周波数1MHzで測定した、生菌、死菌およびこれらの混合懸濁液のDEPIM結果を図5に示す。生菌濃度が同じであれば、生菌のみの場合と混合懸濁液のDEPIM結果はほぼ一致した。以上の結果より、周波数1MHzでは混合懸濁液から生菌のみを選択的にDEPIMによって検出できることが明かとなった。
4.4DEPIMによる加熱殺菌過程のリアルタイムモニタリング
DEPIMによる細菌検出の利点は、その検出時間の短さにある。この検出の迅速性を活かし、殺菌による細菌の活性状態の変化をDEPIMによって検出することができれば、殺菌の効果の評価を定量的にかつ短時間で行うことができ、実用上非常に有益であると考えられる。そのためには、細菌の活性状態とDEPIM測定によるインピーダンス変化との関係を明らかにする必要がある。
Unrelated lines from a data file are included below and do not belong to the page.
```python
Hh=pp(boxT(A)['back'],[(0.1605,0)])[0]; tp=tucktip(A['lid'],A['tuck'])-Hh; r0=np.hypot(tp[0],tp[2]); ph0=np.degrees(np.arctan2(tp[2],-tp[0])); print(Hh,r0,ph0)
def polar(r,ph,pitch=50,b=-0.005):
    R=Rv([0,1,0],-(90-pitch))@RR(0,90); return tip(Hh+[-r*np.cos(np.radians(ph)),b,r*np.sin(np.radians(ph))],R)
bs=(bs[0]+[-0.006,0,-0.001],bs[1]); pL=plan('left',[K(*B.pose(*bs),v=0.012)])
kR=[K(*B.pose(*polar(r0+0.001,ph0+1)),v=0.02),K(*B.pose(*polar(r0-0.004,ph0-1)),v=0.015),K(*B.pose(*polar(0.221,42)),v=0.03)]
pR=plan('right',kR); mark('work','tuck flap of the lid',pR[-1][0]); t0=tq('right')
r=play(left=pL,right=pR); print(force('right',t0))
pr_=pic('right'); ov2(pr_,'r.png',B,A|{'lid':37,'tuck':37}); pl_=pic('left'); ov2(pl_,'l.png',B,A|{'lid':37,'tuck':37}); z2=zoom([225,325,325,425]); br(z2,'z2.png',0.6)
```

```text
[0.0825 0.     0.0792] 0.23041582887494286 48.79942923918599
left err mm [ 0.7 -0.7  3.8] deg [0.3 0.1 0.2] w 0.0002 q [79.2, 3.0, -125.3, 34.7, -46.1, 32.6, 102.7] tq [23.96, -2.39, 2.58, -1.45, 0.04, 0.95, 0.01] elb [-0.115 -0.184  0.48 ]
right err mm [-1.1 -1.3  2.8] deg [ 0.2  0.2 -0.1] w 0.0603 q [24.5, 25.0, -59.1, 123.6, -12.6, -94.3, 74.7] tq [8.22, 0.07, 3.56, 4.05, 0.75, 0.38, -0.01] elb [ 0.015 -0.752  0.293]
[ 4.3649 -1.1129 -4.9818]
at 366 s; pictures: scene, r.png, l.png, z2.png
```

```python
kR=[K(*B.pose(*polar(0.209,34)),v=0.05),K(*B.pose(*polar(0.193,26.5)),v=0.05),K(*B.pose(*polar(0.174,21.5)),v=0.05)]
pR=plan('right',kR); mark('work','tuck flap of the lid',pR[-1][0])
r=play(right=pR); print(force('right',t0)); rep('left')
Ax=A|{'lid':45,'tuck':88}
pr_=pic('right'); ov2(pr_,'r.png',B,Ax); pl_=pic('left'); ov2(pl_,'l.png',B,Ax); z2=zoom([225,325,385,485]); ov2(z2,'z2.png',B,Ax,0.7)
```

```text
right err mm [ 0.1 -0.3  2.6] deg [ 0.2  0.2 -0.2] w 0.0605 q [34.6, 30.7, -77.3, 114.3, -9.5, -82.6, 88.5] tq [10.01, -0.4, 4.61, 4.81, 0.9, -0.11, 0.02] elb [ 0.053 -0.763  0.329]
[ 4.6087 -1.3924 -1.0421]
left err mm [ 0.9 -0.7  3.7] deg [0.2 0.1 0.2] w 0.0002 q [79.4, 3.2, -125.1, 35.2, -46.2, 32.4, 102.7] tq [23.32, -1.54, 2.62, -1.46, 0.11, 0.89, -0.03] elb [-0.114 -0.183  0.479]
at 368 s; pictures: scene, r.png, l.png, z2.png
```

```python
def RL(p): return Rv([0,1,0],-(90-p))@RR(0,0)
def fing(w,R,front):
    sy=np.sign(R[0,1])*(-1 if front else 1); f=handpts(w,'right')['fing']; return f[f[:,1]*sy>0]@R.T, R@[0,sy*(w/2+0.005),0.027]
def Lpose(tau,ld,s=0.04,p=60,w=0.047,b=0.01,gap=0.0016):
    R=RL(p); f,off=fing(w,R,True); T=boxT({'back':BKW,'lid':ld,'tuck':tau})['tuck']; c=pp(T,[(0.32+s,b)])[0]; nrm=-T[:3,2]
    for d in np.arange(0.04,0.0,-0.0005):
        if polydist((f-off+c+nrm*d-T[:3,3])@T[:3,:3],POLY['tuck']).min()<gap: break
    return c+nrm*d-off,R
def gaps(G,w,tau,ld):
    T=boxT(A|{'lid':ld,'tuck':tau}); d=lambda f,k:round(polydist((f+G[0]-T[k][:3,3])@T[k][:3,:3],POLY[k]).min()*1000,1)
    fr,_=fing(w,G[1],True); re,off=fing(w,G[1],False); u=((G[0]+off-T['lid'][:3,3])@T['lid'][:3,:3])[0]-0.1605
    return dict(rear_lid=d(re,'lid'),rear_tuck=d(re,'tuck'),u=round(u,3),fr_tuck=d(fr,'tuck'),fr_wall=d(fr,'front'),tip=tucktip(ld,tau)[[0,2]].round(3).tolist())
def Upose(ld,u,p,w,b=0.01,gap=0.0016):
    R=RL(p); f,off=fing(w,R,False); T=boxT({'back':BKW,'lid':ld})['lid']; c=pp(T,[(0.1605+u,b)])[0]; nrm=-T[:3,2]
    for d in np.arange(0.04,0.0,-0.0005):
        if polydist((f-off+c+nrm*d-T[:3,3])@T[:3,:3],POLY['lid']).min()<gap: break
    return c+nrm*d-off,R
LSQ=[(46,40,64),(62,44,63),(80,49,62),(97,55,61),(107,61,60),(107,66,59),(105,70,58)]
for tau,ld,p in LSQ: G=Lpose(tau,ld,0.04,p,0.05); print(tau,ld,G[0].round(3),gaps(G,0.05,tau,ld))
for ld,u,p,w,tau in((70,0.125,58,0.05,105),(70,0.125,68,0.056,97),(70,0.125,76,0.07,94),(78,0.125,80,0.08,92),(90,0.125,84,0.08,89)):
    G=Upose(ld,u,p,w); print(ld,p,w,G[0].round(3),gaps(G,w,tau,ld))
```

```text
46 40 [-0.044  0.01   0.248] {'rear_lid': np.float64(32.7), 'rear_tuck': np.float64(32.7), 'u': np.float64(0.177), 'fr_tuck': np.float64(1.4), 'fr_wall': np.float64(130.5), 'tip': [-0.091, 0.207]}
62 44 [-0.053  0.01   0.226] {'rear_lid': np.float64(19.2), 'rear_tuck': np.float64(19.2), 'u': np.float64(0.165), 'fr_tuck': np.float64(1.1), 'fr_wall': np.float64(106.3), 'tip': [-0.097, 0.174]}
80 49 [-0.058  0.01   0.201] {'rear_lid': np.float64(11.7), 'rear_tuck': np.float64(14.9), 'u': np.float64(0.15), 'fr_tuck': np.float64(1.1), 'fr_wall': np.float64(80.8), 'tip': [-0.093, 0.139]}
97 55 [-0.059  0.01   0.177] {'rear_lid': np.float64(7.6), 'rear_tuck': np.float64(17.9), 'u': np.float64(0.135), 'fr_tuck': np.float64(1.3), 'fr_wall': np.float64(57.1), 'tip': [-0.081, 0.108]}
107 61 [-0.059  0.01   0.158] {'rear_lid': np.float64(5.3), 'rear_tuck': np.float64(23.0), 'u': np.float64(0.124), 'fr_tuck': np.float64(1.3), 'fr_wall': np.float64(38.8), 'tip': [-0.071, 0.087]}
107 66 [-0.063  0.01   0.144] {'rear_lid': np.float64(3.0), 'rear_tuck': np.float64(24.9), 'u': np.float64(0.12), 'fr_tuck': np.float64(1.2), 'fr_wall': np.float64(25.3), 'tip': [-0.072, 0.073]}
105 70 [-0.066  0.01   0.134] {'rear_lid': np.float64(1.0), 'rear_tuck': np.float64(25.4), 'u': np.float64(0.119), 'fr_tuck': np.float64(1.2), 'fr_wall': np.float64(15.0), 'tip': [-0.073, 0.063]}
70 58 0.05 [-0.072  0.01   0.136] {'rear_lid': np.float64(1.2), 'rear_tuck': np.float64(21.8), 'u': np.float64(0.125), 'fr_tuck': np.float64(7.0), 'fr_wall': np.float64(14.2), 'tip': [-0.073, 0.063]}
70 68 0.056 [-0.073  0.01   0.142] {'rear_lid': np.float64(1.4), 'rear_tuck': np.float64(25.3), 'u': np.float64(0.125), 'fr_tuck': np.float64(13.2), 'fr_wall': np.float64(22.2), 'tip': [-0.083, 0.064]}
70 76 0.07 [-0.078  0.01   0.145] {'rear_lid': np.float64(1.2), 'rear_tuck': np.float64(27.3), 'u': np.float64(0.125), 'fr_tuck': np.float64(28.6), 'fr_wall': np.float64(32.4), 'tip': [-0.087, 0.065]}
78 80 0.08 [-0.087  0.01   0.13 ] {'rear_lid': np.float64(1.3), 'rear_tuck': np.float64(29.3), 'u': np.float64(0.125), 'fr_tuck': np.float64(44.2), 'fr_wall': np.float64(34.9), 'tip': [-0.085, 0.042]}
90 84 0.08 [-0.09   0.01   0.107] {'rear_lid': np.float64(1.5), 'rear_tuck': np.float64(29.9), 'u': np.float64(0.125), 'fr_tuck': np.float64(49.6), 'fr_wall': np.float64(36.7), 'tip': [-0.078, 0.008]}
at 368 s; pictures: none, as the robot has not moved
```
選択的検出に最適な周波数条件1MHzにおいて、加熱処理時間をパラメータとしてDEPIM測定結果と培養検査の結果を比較した結果を図6に示す。培養時間が48時間であるのに対し、DEPIMに要する時間は僅か5分であり、ほほリアルタイムで結果を得ることができる。培養結果から、加熱処理時間が5分以上の場合、大腸菌はほぼその活性を失っていることが分かる。一方、DEPIM測定結果では、加熱処理時間5分以降の結果が生菌の場合に比べ10%以下となっており、培養法の結果との良い一致が見られた。以上の結果より、加熱殺菌の場合には、DEPIM測定により細菌活性をほぼリアルタイムで評価できることが明かとなった。
5.まとめ
筆者らが開発したDEPIM法は、誘電泳動力によって電極に捕集された細菌の電気インピーダンスを測定することによって細菌を検出する。細菌に作用する誘電泳動力は細菌の誘電特性に依存性を示すため、細菌の種類や活性によって誘電泳動力が変化する場合には、選択的に生菌をDEPIM検出できる。本研究の結果、加熱殺菌した大腸菌は、周波数1MHzにおいて生菌とは異なる誘電泳動特性を示し、DEPIM法によって選択的に検出できることが明かとなった。一方、紫外線殺菌の場合には、このような原理に基づく選択的検出は不可能であった。このように殺菌法によって誘電泳動特性に違いが現れた理由は、殺菌メカニズムの違いによるものと考えられる。即ち、加熱殺菌の場合には細胞膜中のタンパク質が熱変性した結果、膜構造にも変化が生じ、膜内部の細胞質イオンの流出などの結果、細菌の誘電特性が変化したものと考えられる。これに対し紫外線殺菌では、細菌のDNAが直接損傷を受けるため、細菌誘電特性に顕著な変化が生じなかったものと推察される。言い換えれば、本研究の結果はDEPIM測定によって活性低下のメカニズムを推定できることを示しており、今後は他の殺菌法(オゾン、放射線、塩素化合物など)との関連を調べる必要がある。筆者らは、殺菌処理に必要な高濃度オゾンを高効率で発生できる「極低温冷却無声放電式オゾナイザ」を開発し、今後オゾン殺菌した細菌活性の診断にDEPIM適用を検討していく計画である6)。本研究で実証された加熱殺菌の場合のように、活性変化が菌の誘電特性に影響を与える殺菌法では、DEPIMによって活性低下をリアルタイムでモニタリングすることができるものと予想される。